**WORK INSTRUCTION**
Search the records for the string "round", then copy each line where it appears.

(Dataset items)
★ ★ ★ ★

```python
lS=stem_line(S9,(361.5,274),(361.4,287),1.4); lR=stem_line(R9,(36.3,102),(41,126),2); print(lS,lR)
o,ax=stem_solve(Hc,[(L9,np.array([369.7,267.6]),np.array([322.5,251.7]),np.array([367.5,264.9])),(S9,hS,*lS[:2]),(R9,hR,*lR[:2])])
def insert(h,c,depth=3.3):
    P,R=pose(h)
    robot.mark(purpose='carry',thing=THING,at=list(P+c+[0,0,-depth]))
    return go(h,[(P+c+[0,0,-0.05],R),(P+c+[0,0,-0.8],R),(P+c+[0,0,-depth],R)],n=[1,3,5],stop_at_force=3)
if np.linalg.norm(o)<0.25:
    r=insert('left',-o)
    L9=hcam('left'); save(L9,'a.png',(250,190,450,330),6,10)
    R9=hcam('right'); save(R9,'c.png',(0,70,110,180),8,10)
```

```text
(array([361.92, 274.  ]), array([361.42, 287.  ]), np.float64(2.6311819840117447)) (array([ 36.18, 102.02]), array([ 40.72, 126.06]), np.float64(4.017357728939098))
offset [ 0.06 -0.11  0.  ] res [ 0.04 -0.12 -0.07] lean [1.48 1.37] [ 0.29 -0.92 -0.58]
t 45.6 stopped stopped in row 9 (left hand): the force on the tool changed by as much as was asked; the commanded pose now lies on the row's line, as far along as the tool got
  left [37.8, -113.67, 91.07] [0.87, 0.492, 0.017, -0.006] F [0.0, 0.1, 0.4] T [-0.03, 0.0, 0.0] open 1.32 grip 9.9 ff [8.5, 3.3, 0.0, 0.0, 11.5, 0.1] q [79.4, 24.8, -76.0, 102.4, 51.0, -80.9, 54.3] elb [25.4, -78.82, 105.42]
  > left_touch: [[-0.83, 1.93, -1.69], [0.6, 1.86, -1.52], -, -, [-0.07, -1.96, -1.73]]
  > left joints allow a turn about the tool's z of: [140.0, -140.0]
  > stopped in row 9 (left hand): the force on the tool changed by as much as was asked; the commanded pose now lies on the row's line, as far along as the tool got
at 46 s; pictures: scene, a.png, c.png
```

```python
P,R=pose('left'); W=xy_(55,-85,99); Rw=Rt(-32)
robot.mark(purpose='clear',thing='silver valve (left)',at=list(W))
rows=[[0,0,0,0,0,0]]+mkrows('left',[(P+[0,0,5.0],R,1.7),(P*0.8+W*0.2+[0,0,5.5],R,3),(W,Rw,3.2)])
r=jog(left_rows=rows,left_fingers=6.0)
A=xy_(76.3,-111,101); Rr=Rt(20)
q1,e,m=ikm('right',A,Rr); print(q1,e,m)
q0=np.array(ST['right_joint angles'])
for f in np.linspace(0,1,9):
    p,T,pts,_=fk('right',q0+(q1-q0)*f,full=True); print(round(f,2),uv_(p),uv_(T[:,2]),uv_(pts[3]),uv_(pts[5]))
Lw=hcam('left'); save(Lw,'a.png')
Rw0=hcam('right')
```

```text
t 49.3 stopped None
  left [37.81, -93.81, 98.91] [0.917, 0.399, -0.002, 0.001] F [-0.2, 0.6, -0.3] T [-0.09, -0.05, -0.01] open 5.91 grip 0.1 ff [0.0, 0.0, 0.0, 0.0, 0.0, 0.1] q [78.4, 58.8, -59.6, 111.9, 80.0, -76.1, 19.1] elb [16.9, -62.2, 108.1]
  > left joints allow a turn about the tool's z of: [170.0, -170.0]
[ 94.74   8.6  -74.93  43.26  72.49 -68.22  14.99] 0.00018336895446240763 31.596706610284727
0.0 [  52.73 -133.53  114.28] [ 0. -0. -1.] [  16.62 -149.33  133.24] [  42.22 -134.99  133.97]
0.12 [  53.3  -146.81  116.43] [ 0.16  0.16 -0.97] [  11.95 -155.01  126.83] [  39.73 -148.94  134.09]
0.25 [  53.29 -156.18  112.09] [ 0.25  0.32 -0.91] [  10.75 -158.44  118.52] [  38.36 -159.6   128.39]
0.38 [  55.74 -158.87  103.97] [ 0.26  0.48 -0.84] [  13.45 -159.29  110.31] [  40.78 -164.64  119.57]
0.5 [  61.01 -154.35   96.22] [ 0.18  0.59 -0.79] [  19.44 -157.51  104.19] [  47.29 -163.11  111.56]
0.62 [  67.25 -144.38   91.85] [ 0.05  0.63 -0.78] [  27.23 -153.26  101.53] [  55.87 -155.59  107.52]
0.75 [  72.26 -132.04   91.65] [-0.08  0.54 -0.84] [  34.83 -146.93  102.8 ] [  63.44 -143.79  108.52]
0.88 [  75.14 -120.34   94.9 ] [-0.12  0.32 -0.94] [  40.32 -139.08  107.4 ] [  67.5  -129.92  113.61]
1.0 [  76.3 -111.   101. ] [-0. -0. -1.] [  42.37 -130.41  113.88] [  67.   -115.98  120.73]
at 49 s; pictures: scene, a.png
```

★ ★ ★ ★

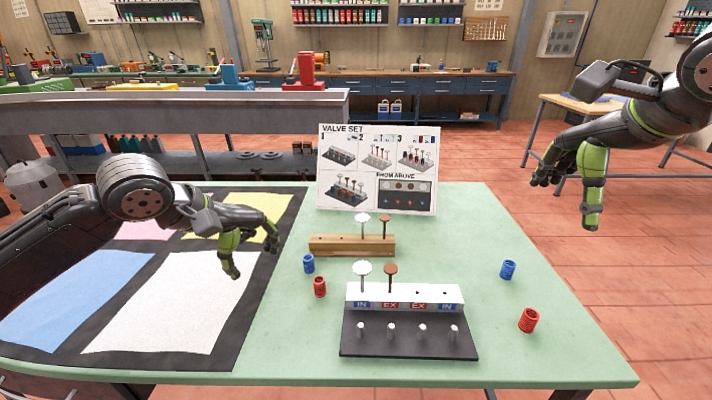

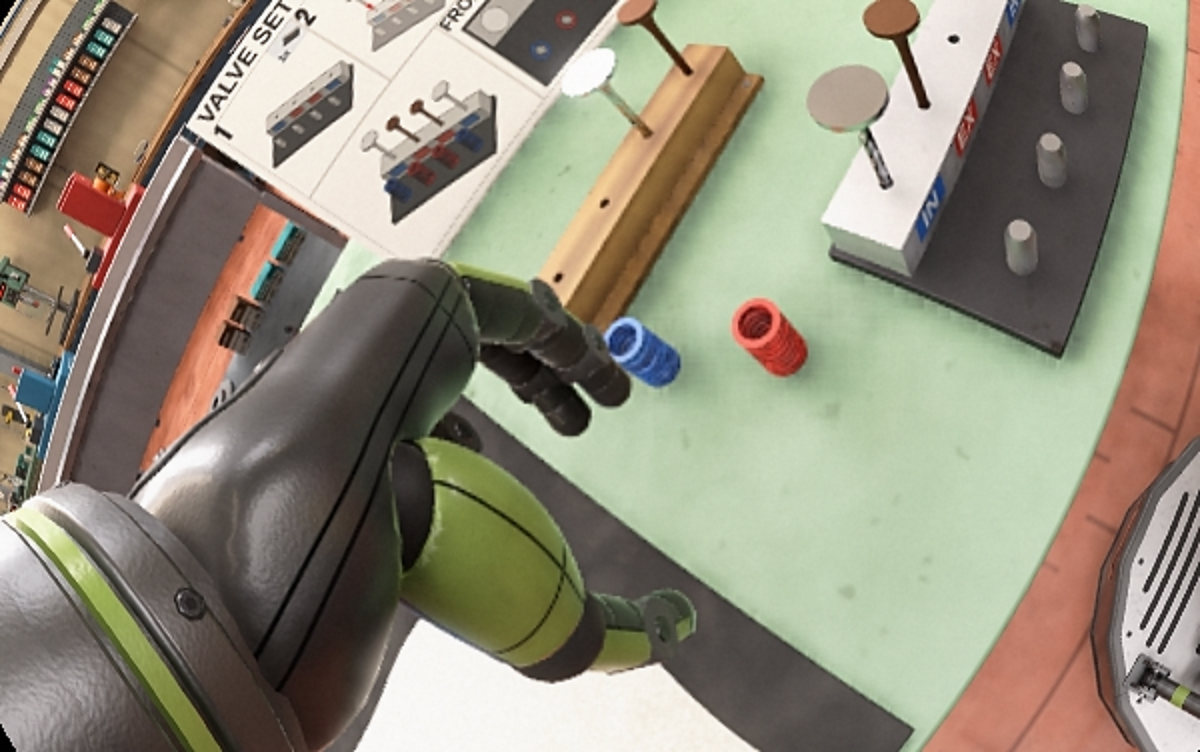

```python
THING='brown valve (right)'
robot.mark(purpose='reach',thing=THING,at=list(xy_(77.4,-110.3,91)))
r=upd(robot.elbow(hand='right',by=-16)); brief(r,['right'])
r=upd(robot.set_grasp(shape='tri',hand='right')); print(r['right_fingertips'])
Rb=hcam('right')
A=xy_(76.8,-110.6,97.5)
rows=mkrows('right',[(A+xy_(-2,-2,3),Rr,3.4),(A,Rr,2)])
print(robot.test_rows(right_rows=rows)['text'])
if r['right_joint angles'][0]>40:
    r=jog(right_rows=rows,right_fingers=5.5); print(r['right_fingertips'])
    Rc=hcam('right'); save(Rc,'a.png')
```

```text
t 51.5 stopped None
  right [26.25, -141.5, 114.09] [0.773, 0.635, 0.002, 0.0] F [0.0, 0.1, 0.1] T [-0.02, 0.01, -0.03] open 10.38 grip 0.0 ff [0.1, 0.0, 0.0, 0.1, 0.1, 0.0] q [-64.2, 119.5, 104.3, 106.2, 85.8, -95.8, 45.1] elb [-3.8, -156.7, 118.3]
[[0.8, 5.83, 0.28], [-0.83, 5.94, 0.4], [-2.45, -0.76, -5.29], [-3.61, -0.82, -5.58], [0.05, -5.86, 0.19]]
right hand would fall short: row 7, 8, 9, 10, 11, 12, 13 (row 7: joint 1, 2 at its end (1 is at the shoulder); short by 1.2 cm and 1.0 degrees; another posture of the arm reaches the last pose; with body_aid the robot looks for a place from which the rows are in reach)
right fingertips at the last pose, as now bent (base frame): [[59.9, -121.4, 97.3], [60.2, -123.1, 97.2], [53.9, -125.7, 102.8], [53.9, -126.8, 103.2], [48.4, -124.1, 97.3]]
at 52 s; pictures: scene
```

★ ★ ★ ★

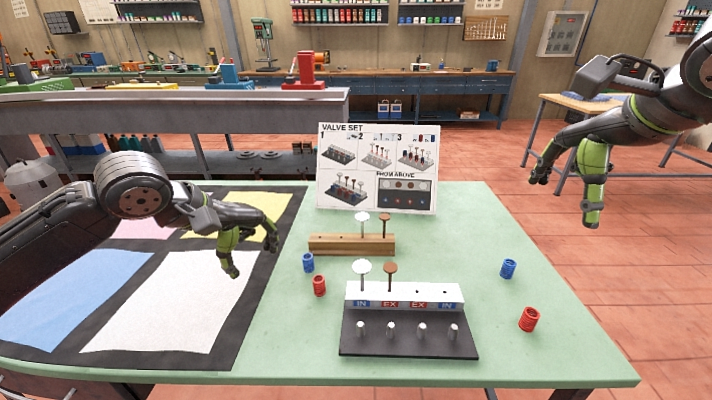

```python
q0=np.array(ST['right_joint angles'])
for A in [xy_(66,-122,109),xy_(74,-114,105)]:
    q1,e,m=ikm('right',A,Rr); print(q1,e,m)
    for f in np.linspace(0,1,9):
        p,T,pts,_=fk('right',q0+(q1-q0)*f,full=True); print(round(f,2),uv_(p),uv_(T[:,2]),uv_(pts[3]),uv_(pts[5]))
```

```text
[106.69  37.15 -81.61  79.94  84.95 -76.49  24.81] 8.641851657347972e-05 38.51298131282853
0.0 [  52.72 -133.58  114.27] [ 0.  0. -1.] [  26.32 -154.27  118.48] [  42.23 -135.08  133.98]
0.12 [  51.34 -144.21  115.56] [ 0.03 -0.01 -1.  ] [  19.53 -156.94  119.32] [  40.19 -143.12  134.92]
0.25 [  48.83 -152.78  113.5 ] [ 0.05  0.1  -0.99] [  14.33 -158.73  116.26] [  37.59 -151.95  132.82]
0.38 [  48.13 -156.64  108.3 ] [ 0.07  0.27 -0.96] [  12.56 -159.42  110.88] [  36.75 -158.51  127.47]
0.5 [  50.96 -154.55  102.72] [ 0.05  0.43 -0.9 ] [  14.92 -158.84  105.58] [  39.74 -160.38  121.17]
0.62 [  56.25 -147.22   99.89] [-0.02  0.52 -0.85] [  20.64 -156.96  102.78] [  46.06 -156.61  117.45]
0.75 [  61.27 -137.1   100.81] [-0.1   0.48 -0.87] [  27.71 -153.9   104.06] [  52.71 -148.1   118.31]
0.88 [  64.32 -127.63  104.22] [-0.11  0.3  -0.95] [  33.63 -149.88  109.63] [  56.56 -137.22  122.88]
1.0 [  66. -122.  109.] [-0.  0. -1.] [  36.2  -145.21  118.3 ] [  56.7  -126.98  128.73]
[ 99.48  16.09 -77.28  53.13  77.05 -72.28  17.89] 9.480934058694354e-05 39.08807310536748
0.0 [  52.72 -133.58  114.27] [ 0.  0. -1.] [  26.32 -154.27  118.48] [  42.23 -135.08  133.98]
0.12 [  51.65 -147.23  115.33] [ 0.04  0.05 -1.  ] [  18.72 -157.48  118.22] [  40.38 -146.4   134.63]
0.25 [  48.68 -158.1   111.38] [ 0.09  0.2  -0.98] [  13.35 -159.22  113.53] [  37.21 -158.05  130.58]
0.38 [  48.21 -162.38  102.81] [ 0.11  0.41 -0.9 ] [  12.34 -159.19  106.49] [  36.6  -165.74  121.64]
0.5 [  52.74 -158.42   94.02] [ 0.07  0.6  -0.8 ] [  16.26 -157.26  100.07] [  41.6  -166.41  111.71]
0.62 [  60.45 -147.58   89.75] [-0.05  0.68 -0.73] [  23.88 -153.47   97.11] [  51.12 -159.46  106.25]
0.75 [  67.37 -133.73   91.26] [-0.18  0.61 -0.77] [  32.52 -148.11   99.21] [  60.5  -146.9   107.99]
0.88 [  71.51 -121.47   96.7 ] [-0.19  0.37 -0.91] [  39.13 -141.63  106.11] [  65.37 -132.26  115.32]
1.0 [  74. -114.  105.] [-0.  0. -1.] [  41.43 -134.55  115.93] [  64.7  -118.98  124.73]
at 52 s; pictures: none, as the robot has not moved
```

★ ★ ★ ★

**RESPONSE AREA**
    p,T,pts,_=fk('right',q0+(q1-q0)*f,full=True); print(round(f,2),uv_(p),uv_(T[:,2]),uv_(pts[3]),uv_(pts[5]))
        p,T,pts,_=fk('right',q0+(q1-q0)*f,full=True); print(round(f,2),uv_(p),uv_(T[:,2]),uv_(pts[3]),uv_(pts[5]))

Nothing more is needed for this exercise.